Though the effect was first predicted over 50 years ago, previous attempts to coerce electrons to behave in this chummy way have failed. Like charges repel, so negatively charged electrons ordinarily rebuff one another. But now researchers have validated the counterintuitive idea that an attraction between electrons can emerge. “Somehow, you have [this] magic that out of all this repulsion you can create attraction,” says study coauthor Shahal Ilani, a physicist at the Weizmann Institute of Science in Rehovot, Israel.

Ilani and colleagues produced the effect in a bare-bones system of electrons in carbon nanotubes. Operating at temperatures just above absolute zero, the system is made up of two perpendicular carbon nanotubes — hollow cylinders of carbon atoms — about 1 nanometer in diameter.

Two electrons sit at sites inside the first nanotube. Left to their own devices, those two electrons repel one another. A second nanotube, known as the “polarizer,” acts as the “glue” that allows the two electrons to attract. When the scientists brought the two nanotubes close together, says Ilani, “the electrons in the first nanotube changed their nature; they became attractive instead of repulsive.”

This flip is due to the nature of the polarizer. It contains one electron, which is located at one of two sites in the carbon nanotube — either between the first nanotube’s pair of electrons or farther away. The pair of electrons in the first nanotube repels the polarizer’s electron, kicking it from the near to the far site. And the electron’s absence leaves behind a positively charged vacancy, which attracts the pair of electrons toward it — and toward each other.

Come together

To demonstrate how normally repellant electrons can attract, scientists created a system of electrons in nanotubes, shown below. The apparatus, left, is housed inside a cooling system. Inside are two perpendicular carbon nanotubes (right).
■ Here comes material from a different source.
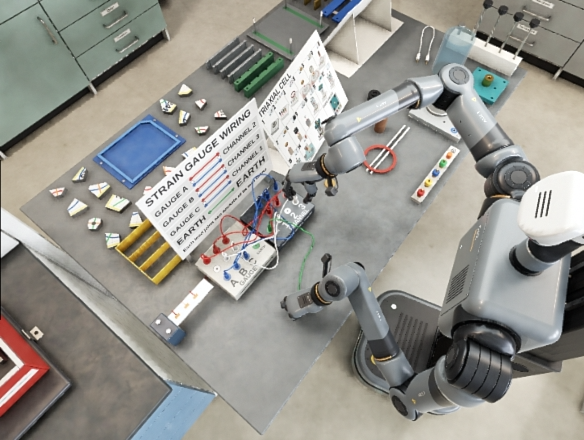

The lower nanotube contains two electrons located at two sites along the tube (green). The top nanotube, known as the polarizer, contains one electron, which can be located at one of two sites (purple). Researchers found that when the nanotubes were brought close together, the electrons at the green sites were attracted to one another, due to their interaction with the polarizer.

It’s a “tour de force,” says Takis Kontos, a physicist at the École Normale Supérieure in Paris, who wrote a commentary on the paper in the same issue of Nature. Although the system the scientists created is very simple, he says, “the whole experiment built around it is extremely complex.”

Electrons are known to attract in certain situations. In conventional superconductors, electrons pair up due to their interactions with ions in the material. This buddy system allows superconductors to conduct electricity without resistance. But such superconductors must be cooled to very low temperatures for this effect to occur.

But in 1964, physicist William Little of Stanford University theorized that electron pairs could likewise attract due to their interactions with other electrons, instead of ions. Such pairs should stay linked at higher temperatures. This realization sparked hopes that a material with these attracting electrons could be a room-temperature superconductor, which would open up a wealth of technological possibilities for efficiently transmitting and storing energy.

It’s yet to be seen whether the effect can produce a superconductor, and whether such a superconductor might work at higher temperatures — the new discovery shows only that the attraction can occur due to electrons’ repulsion. It’s “the first important step,” says Ilani. Now, scientists can start thinking of how to build “interesting new materials that are very different than what you can find in nature.”

Citations

A. Hamo et al. Electron attraction mediated by Coulomb repulsion. Nature. Vol. 535, July 20, 2016, p. 395. doi: 10.1038/nature18639.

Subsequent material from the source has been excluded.